I am interested in the value of the integral:
$$\int_{-1}^2 x^\prime(t)(1 + t^2x^\prime(t)) dt$$
subject to the constraint that $x$ is a piecewise smooth function $[-1,2]$ and $x(-1) = 1$ and $x(2) = 1$.
For clarity, $x$ being piecewise smooth on $[-1,2]$ means that $x$ is continuous on $[-1,2]$, has a finite number of corner points on $[-1,2]$, $x$ is $C^1$ away from those corner points, and at $-1$, $2$, and any corner points, the left- and/or right-hand derivatives of $x$ exist (but of course may not be equal).
I see that $x(t) = 1$ for all $t \in [-1,2]$ satisfies the constraints and gives the integral a value of $0$. However, I suspect that $x(t) = 1$ is a global minimum of this integral. That is:
$$\int_{-1}^2 x^\prime(t)(1 + t^2x^\prime(t)) dt \geq 0$$
for all $x$ satisfying the constraints. However, I haven't made much progress proving this.
For context, this is a problem I encountered in calculus of variations.

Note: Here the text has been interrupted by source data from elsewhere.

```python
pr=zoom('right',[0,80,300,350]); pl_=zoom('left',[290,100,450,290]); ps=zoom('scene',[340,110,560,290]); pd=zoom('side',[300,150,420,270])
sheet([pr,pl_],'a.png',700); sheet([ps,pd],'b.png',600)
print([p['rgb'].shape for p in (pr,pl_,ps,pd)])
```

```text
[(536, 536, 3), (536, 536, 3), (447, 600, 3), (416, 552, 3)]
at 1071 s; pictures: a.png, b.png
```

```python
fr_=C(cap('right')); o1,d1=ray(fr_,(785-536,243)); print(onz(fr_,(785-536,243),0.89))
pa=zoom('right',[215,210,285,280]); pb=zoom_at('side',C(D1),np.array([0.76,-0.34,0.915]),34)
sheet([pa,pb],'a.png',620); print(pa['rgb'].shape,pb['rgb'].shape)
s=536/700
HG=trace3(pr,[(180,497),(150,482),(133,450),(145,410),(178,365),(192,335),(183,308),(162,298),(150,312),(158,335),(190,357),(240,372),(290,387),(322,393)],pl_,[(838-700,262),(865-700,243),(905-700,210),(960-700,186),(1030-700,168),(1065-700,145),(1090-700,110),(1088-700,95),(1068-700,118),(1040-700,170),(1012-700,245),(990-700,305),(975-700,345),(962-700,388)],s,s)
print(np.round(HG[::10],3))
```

$\int_{-1}^2 x^\prime(t)(1 + t^2x^\prime(t)) dt = \int_{-1}^2 x^\prime(t)dt + \int_{-1}^2t^2{\left(x^\prime(t)\right)}^2 dt \geq \int_{-1}^2 x^\prime(t)dt = x(2)-x(-1) = 0.$ The inequality is due to the fact that $t^2{\left(x^\prime(t)\right)}^2 \ge 0$ for $-1\le t\le 2$. Precise reasoning of $\int_{-1}^2 x^\prime(t)dt = x(2)-x(-1)$ would require enumeration of your corner points, but the result will hold.